A programação especial destaca, ainda, um curso presencial sobre a estrela, que vai mergulhar em sua obra, desde a estreia como protagonista em “Mentira Salvadora”, de 1948. As aulas serão realizadas às terças e quintas, das 19h às 21h30, desta terça-feira (2) até dia 16 de junho, a R$ 200.
Lares temporários
Nascida Norma Jeane Baker, em Los Angeles (EUA), antes da fama, Marilyn passou anos em um orfanato e foi adotada por 12 famílias, por fazer parte de um sistema de acolhimento temporário. Orfã de pai, ela foi impedida de ser criada pela mãe, que tinha problemas graves de saúde mental.

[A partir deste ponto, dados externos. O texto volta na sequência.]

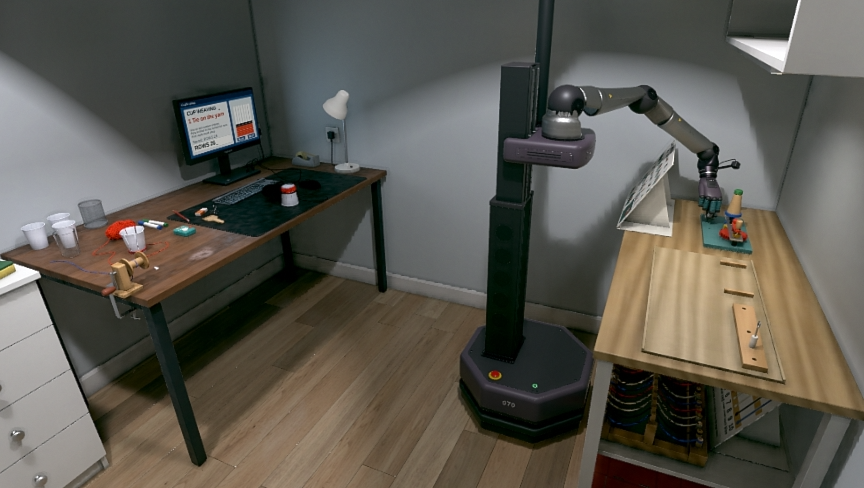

Sua infância e adolescência vividas em uma realidade disfuncional e instável impactaram em seus relacionamentos futuros. A primeira vez que se casou foi aos 16 anos, numa união arranjada para que ela não voltasse ao orfanato.
Marilyn foi descoberta quando trabalhava em uma fábrica de peças de avião, em 1944. O fotógrafo militar David Conover viu potencial nela como modelo e a fotografou, abrindo caminho para uma carreira de sucesso. Já com novo visual, em que os cabelos naturalmente castanhos foram substituídos pelo icônico loiro platinado, chamou logo a atenção de Hollywood.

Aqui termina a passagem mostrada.